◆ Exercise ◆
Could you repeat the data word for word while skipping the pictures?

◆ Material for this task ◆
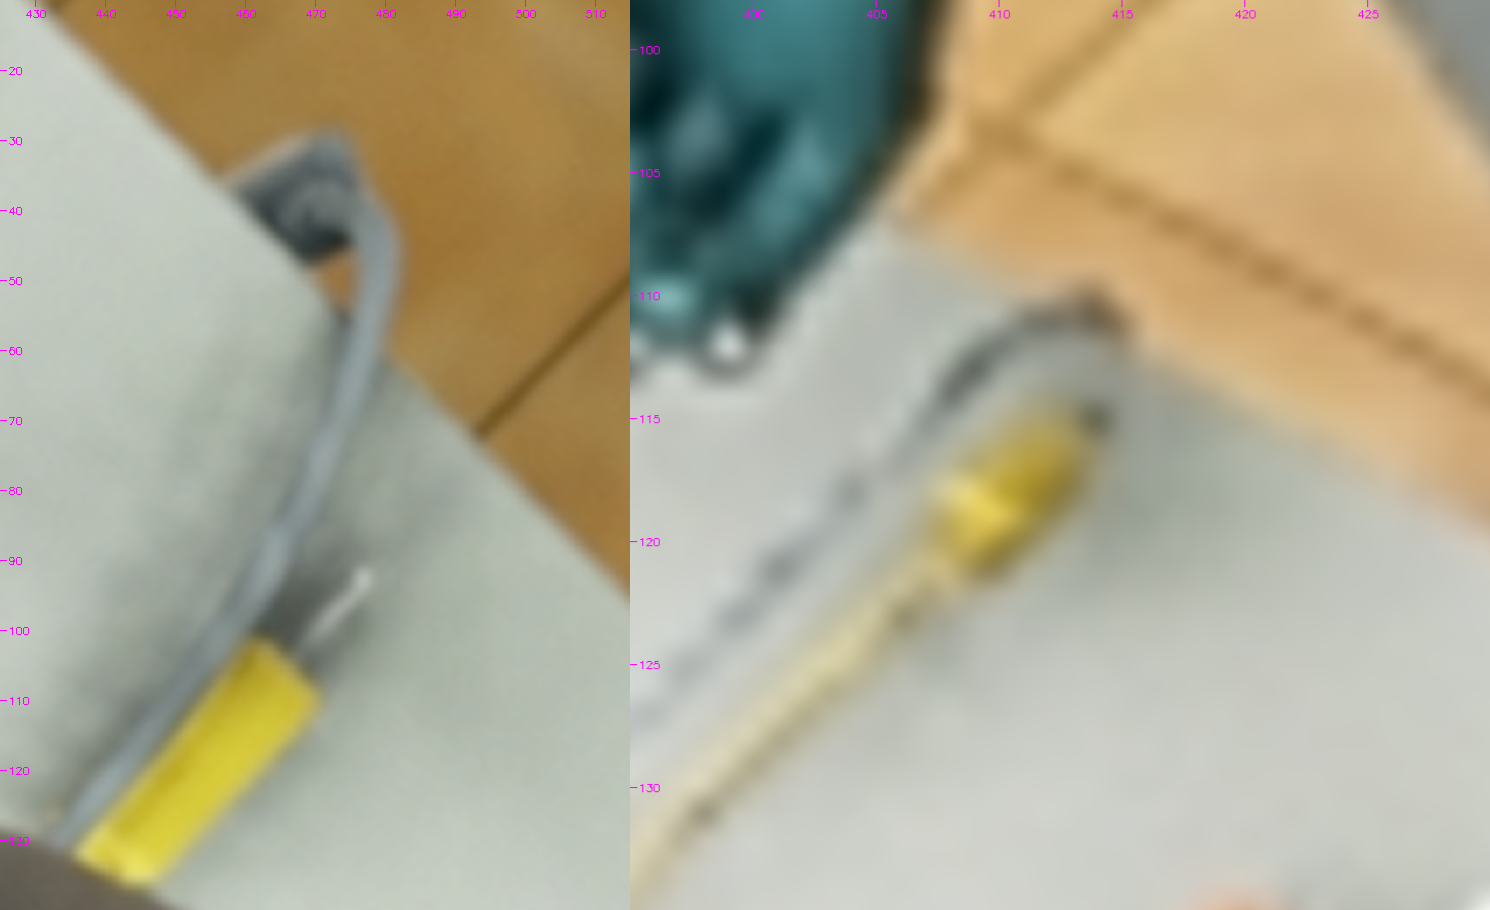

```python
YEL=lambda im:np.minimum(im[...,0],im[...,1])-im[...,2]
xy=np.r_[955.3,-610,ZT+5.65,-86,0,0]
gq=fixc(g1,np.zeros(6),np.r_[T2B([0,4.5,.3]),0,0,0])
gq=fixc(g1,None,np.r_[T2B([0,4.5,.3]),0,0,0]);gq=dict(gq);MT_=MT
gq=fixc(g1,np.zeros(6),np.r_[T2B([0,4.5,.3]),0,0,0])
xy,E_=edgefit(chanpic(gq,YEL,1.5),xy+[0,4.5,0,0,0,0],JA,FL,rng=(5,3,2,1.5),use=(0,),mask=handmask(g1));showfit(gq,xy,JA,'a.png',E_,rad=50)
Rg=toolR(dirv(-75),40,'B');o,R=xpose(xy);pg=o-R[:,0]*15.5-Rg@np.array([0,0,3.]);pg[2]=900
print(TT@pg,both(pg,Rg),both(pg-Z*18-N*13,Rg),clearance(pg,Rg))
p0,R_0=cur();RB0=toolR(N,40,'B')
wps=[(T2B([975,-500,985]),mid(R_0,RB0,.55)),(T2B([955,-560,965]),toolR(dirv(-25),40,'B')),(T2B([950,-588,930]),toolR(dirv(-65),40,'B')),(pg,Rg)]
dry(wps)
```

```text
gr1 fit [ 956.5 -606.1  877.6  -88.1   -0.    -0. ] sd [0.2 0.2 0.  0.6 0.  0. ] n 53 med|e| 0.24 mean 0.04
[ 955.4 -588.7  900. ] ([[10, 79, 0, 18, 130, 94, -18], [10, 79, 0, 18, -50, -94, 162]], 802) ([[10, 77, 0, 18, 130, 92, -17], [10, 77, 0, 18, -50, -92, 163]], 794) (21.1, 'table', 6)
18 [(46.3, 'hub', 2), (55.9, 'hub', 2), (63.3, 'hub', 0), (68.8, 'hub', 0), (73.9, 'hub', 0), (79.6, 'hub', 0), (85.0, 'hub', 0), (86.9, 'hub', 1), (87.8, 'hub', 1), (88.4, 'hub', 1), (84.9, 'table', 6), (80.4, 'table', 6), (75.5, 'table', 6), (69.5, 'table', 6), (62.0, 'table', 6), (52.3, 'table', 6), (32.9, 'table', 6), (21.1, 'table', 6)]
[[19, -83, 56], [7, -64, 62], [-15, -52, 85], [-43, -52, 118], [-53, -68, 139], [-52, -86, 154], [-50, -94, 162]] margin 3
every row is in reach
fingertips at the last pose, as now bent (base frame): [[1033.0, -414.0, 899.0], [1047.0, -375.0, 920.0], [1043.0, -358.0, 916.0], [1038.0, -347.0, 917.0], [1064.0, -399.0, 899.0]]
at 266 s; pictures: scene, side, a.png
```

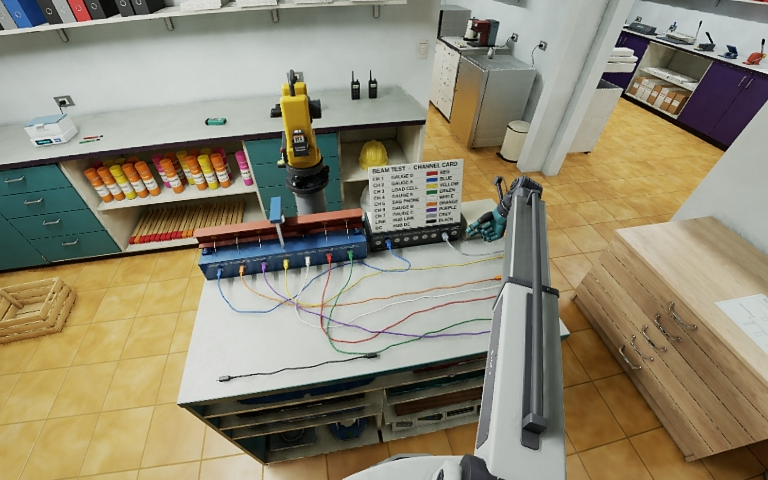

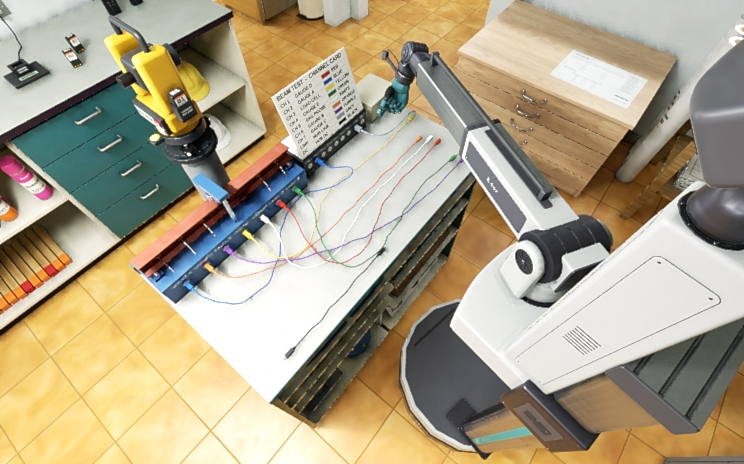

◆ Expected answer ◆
```python
YEL=lambda im:np.minimum(im[...,0],im[...,1])-im[...,2]
xy=np.r_[955.3,-610,ZT+5.65,-86,0,0]
gq=fixc(g1,np.zeros(6),np.r_[T2B([0,4.5,.3]),0,0,0])
gq=fixc(g1,None,np.r_[T2B([0,4.5,.3]),0,0,0]);gq=dict(gq);MT_=MT
gq=fixc(g1,np.zeros(6),np.r_[T2B([0,4.5,.3]),0,0,0])
xy,E_=edgefit(chanpic(gq,YEL,1.5),xy+[0,4.5,0,0,0,0],JA,FL,rng=(5,3,2,1.5),use=(0,),mask=handmask(g1));showfit(gq,xy,JA,'a.png',E_,rad=50)
Rg=toolR(dirv(-75),40,'B');o,R=xpose(xy);pg=o-R[:,0]*15.5-Rg@np.array([0,0,3.]);pg[2]=900
print(TT@pg,both(pg,Rg),both(pg-Z*18-N*13,Rg),clearance(pg,Rg))
p0,R_0=cur();RB0=toolR(N,40,'B')
wps=[(T2B([975,-500,985]),mid(R_0,RB0,.55)),(T2B([955,-560,965]),toolR(dirv(-25),40,'B')),(T2B([950,-588,930]),toolR(dirv(-65),40,'B')),(pg,Rg)]
dry(wps)
```

```text
gr1 fit [ 956.5 -606.1  877.6  -88.1   -0.    -0. ] sd [0.2 0.2 0.  0.6 0.  0. ] n 53 med|e| 0.24 mean 0.04
[ 955.4 -588.7  900. ] ([[10, 79, 0, 18, 130, 94, -18], [10, 79, 0, 18, -50, -94, 162]], 802) ([[10, 77, 0, 18, 130, 92, -17], [10, 77, 0, 18, -50, -92, 163]], 794) (21.1, 'table', 6)
18 [(46.3, 'hub', 2), (55.9, 'hub', 2), (63.3, 'hub', 0), (68.8, 'hub', 0), (73.9, 'hub', 0), (79.6, 'hub', 0), (85.0, 'hub', 0), (86.9, 'hub', 1), (87.8, 'hub', 1), (88.4, 'hub', 1), (84.9, 'table', 6), (80.4, 'table', 6), (75.5, 'table', 6), (69.5, 'table', 6), (62.0, 'table', 6), (52.3, 'table', 6), (32.9, 'table', 6), (21.1, 'table', 6)]
[[19, -83, 56], [7, -64, 62], [-15, -52, 85], [-43, -52, 118], [-53, -68, 139], [-52, -86, 154], [-50, -94, 162]] margin 3
every row is in reach
fingertips at the last pose, as now bent (base frame): [[1033.0, -414.0, 899.0], [1047.0, -375.0, 920.0], [1043.0, -358.0, 916.0], [1038.0, -347.0, 917.0], [1064.0, -399.0, 899.0]]
at 266 s; pictures: scene, side, a.png
```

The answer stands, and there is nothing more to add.